Когда я не поступила в Университет на журналиста (а я была почему-то уверена, что я вся такая волшебная и меня не могут не взять), то стала названивать в те пединституты, где еще шли экзамены. Мама услышала это и заставила меня положить трубку. И сказала, что лучше я год буду ходить к репетиторам, но поступлю куда хотела, но ломать себе жизнь учительством из-за минуты отчаяния не стоит. Это я, мол, всегда успею сделать. Кстати, это был единственный в моей взрослой жизни случай, когда она мне прямо что-то запретила! И вот теперь оказывается, что от судьбы не уйдешь. Я нашла, что преподавать и кому. Ведь любимые и уважаемые мамины подруги мне ничего не говорили о том, чтобы я не учила взрослых, правильно? Правильно! И о том, чтобы я преподавала журналистику и PR они тоже ничего не говорили. Правильно? Правильно! Значит, я все делаю правильно. И мне это очень понравилось.

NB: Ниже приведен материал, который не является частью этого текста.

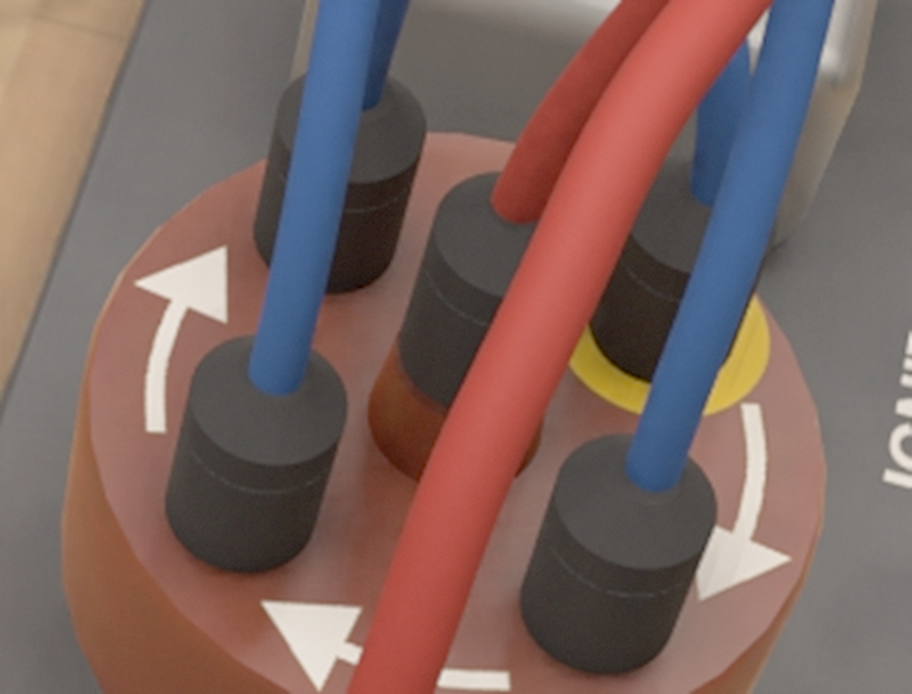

Ясно же, что общаться с людьми, которые пришли на второе высшее, знают, чего хотят и за что деньги платят – это не то же самое, что пятиклассников по партам ловить. Но все ж было нечто особо ценное для меня в учительском состоянии. Обмен энергией что ли. Это были взрослые люди, с которыми мы обменивались мнениями, опытом. Они учили меня чему-то не меньше, чем я их. Слава Богу, что деньги за это платили они, а не я, потому как денег у меня почти не было. Антон тратил их на что-то другое, адреналиновое, иногда даже на еду для меня с малышом не хватало.

А может я хотя бы от посторонних людей получала то внимание, которое женщине, тем более беременной, жизненно необходимо. Для меня это было что-то вроде завтрака, обеда и ужина. Можно питаться объедками, можно даже голодать, но пища нужна. Хоть какая-то. А по нормальной пище очень тоскуешь, чувствуешь себя недочеловеком.

Чужое радостное внимание, обожание взрослых учеников смывали с меня все ужасы «налепленных» на меня Антоном обвинений, объяснений, оправданий. Пусть чужие люди, пусть ненадолго, но они были со мной, мыслями и эмоциями. С Антоном же трудно было избавиться от ощущения, что он сознательно сталкивает меня в какую-то выгребную яму, где плавают и не тонут не только мои и его проблемы и желания, но и идеи его женщин, его друзей, его коллег, его мамы. И вообще всех, кого он так легко впустил в наш мирок. Мы с еще не рожденным ребенком оказались как на выставке – все, кому не лень, судачили о нас: что правильно, что нет, как я могу то или это и что мне надо делать с таким мужем, или ему со мной.